Лейтенант вытер мокрое лицо и помолчал секунду.
-Как бы ни было тяжело, страшно, все равно мы находимся здесь, а не где-то ещё.
Сержант, начинайте!
-Есть! - ответил тот. И солдатам:
-К стрельбе изготовиться!
-Це-ельсь!
-Пли!
Семеро подростков упали в грязь почти разом.

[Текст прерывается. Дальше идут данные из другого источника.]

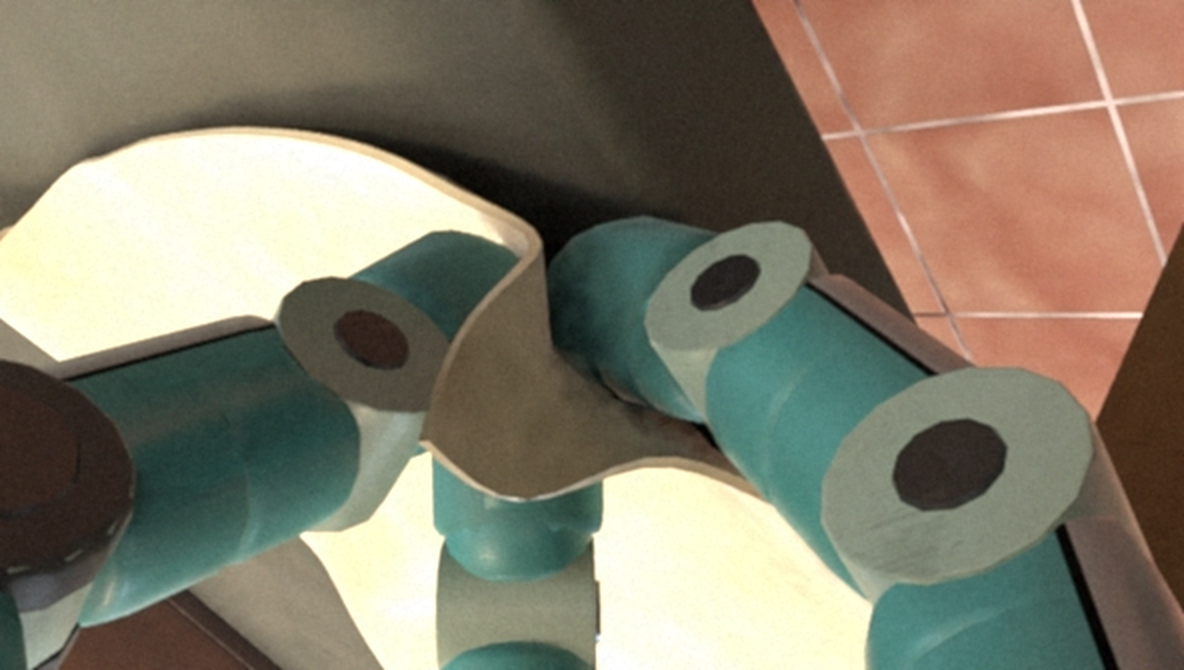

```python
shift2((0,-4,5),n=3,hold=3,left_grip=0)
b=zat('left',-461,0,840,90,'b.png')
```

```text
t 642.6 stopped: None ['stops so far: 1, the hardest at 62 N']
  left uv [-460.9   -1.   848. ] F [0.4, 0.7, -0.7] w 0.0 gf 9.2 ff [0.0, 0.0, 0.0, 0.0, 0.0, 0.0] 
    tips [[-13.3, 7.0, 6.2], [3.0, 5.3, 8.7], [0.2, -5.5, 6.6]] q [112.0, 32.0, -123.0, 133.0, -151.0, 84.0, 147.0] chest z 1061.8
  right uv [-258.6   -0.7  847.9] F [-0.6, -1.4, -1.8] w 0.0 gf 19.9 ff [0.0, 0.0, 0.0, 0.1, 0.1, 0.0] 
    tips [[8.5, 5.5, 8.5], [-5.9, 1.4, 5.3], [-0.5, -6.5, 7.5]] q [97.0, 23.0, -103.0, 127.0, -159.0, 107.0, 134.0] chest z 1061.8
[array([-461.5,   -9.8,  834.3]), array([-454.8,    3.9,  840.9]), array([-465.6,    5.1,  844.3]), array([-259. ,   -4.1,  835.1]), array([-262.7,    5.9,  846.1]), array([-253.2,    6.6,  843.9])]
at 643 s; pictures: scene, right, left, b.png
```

Перед тем как зайти в хату, лейтенант вдруг спросил ординарца:
-Нам следовало казнить тех мальчиков?
Ординарец немного помолчал.
-Кхм.. Если позволите... Мы делаем, что следует, господин лейтенант
-Ясно.
Люди мрачно расходились с площади плотными потоками. Теперь они шли мимо в обратную сторону.
-Завтра здесь в пять утра. И постарайтесь достать мне новые сапоги к этому времени, пожалуйста.
-Есть!
Лейтенант этого уже не услышал. Он кинулся на кровать в мокрой одежде как был.
Позвал хозяйку.
-Господи, меня всего трясет. Я заболел, скорее всего..
-Пройдет это. Раздевайтесь и спите под одеялом. Печка натоплена. Все пройдет после, - ответила хозяйка. Она стояла на пороге спальни, в вышитом кухонном фартуке с карманом. Её руки теребили этот карман.
-Останься со мной, побудь немного.
-Нет. У меня работа на кухне.
-Немного!
-Я не хочу быть с вами здесь, господин офицер.
И хозяйка вышла.
Лейтенант кинул мокрую одежду в углу комнаты и опять повалился на кровать. Он быстро уснул под размеренное тиканье часов и стук дождя по стеклу. Тик-тук-тик. Но вздрагивал и метался ещё долго.
Время от времени хозяйка заходила на порог спальни и кидала взгляд то на часы, то на лейтенанта. Она видела, что спит он тревожно, некрепко и уходила обратно на кухню. Дождь шел все так же, а за окном стало совсем темно, будто кто-то накинул на хату чёрное покрывало.
Наконец, лейтенант уснул. Уснул крепко, дыша глубоко и ровно. Хозяйка вошла в спальню, стараясь не шуметь и выставила на подоконник фонарь, постучав по оконному стеклу ровно три раза. Села на краешек кровати. Её пальцы все так же беспорядочно мяли карман на фартуке, но она утихомирила их, после чего достала из передника нож и перерезала лейтенанту горло.